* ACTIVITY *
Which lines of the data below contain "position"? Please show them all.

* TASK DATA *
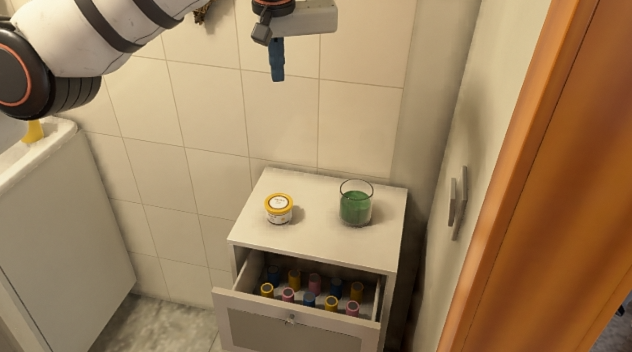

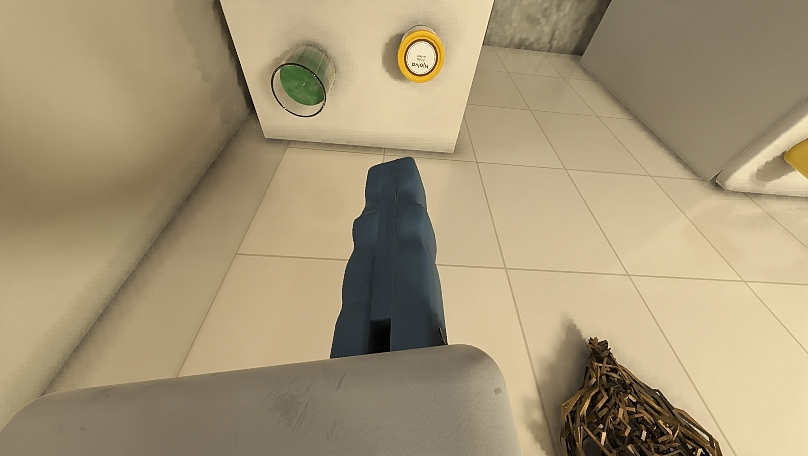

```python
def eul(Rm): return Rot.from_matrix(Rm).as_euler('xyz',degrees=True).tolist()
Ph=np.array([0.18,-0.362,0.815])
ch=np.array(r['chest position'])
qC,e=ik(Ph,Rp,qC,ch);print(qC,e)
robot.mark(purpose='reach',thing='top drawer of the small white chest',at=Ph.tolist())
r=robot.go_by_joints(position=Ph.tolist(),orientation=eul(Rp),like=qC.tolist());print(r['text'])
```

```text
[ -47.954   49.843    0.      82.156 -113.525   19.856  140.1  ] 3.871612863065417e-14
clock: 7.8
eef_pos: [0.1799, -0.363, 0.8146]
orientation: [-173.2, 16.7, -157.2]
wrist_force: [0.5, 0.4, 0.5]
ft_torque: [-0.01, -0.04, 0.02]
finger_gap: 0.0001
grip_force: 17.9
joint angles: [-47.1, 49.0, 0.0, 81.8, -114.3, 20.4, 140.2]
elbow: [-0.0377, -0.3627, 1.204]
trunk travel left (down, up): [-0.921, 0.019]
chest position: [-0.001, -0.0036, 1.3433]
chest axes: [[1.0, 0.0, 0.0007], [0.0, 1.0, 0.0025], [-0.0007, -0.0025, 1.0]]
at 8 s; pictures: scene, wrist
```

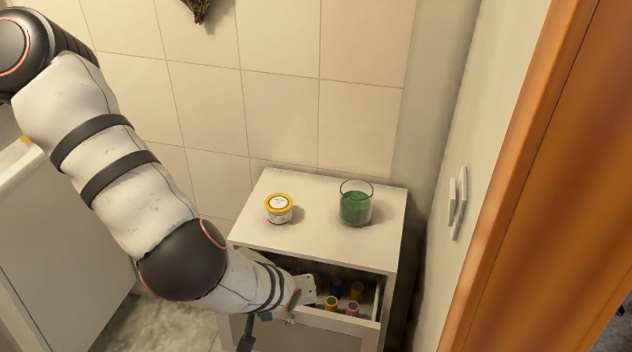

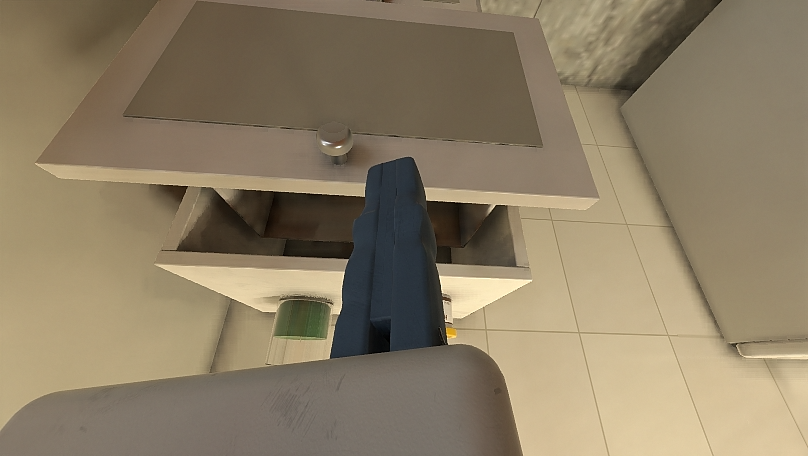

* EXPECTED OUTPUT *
ch=np.array(r['chest position'])
r=robot.go_by_joints(position=Ph.tolist(),orientation=eul(Rp),like=qC.tolist());print(r['text'])
chest position: [-0.001, -0.0036, 1.3433]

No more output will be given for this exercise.